Random samples are only useful if they are reproducible across runs. Always call set.seed(N) immediately before slice_sample() when the result will be used in a report, plot, or test. Different code paths that need DIFFERENT samples should use different seeds (e.g., set.seed(1) for train, set.seed(2) for test) so the splits are reproducible AND independent. R's RNG state is global, so any operation between set.seed() and slice_sample() that consumes randomness will desync the result. Keep them adjacent.

Try it yourself

Try it: Take a stratified random sample of 2 rows per cyl group from mtcars. Set seed 42 for reproducibility. Save to ex_strat.

RYour turn: stratified sample
set.seed(42) ex_strat <- mtcars |> # your code here ex_strat #> Expected: 6 rows (2 per cyl group)

  
Click to reveal solution
RSolution
set.seed(42) ex_strat <- mtcars |> slice_sample(n = 2, by = cyl) ex_strat #> 6 rows total: 2 per cyl group, randomly chosen

  

Explanation: slice_sample(n = 2, by = cyl) picks 2 random rows per cyl group. Equal-count stratified sample.

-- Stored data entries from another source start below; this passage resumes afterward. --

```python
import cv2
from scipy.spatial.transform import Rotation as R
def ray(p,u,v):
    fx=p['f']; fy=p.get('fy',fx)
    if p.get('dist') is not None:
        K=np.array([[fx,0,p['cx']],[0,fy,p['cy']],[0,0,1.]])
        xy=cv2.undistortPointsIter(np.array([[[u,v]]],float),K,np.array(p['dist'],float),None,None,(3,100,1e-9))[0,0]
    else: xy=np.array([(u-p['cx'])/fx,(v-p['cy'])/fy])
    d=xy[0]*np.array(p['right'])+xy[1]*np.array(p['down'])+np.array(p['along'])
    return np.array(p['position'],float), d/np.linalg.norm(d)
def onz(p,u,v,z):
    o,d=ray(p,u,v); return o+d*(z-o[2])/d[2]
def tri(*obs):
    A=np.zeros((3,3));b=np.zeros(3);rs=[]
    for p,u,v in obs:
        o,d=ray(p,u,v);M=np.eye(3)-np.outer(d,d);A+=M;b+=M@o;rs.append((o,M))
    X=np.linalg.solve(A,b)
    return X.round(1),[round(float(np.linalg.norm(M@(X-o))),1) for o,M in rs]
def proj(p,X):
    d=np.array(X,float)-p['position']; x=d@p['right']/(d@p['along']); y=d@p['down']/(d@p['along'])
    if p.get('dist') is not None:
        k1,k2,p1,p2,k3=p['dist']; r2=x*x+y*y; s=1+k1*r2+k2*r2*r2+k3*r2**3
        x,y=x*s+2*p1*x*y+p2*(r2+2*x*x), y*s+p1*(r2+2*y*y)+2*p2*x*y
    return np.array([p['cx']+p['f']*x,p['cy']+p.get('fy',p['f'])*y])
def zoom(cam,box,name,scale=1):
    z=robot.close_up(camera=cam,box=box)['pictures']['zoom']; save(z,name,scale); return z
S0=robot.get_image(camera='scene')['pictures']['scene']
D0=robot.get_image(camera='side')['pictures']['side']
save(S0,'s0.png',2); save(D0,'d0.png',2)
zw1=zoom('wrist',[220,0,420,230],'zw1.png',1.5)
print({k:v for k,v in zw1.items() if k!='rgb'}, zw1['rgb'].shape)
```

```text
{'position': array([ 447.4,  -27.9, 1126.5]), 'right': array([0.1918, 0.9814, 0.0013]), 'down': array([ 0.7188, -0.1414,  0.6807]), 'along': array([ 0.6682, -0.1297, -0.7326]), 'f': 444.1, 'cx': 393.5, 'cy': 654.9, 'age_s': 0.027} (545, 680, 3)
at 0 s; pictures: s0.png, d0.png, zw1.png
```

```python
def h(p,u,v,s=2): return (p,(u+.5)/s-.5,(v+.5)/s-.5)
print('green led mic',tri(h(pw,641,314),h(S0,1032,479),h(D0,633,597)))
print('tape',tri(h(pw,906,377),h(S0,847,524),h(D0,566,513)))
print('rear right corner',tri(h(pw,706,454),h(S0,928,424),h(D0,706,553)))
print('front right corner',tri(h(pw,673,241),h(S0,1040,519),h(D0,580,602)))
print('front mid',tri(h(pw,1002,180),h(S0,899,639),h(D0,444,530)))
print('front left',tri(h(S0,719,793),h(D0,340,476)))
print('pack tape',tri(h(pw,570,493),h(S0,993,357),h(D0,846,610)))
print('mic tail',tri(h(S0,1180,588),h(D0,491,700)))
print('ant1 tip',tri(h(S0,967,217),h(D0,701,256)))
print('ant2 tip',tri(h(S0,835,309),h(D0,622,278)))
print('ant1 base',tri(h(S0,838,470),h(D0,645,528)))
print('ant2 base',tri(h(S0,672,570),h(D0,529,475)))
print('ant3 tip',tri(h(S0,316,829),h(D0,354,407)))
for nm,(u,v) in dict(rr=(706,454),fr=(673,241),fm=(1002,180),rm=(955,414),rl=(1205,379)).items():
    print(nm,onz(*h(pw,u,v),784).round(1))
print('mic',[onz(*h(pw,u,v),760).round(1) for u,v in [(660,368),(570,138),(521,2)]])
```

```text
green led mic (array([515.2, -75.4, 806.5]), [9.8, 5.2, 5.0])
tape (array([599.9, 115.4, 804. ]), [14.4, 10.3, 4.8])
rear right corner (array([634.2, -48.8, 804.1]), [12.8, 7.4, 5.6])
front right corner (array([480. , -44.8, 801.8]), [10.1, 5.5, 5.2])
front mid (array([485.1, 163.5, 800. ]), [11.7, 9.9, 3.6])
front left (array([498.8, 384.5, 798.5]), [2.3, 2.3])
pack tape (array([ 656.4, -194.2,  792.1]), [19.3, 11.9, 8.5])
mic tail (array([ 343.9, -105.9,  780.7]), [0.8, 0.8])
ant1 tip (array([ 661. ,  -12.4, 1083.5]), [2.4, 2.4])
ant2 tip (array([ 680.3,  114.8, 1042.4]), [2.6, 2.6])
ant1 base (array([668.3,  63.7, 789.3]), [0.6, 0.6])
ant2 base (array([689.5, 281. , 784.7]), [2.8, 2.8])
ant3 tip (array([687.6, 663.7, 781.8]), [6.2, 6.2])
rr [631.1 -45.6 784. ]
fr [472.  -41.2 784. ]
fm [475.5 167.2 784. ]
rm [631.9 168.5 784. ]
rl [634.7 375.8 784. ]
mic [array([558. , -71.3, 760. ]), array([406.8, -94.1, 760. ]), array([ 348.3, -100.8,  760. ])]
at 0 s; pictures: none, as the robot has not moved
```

After mastering slice_sample, look at:

  • slice_head() / slice_tail(): positional first/last n
  • slice_max() / slice_min(): top/bottom n by value
  • slice(): specific row indexes
  • sample_n() / sample_frac(): deprecated; do not use
  • rsample package: train/test splits with class balance, k-fold CV
  • base::sample(): vector sampling

For machine-learning splits, the rsample package builds on slice_sample with initial_split() and vfold_cv().

FAQ

What is the difference between slice_sample and sample_n?

sample_n() is deprecated since dplyr 1.0. slice_sample() is the replacement: clearer name, supports prop, weight_by, and by arguments, group-aware.

How do I do a reproducible random sample in R?

Call set.seed(42) (or any fixed integer) immediately before slice_sample(). The same seed always returns the same rows.

How do I sample with replacement (bootstrap) in dplyr?

Pass replace = TRUE: slice_sample(df, n = nrow(df), replace = TRUE). The size matches the original; rows can repeat.

How do I do a weighted random sample?

Pass weight_by = column: slice_sample(df, n = 5, weight_by = price) makes rows with higher price more likely to be picked.

How do I do a stratified sample per group?

slice_sample(df, n = 3, by = group_col) returns 3 random rows per group. For a fraction per group, use prop = 0.1 instead of n.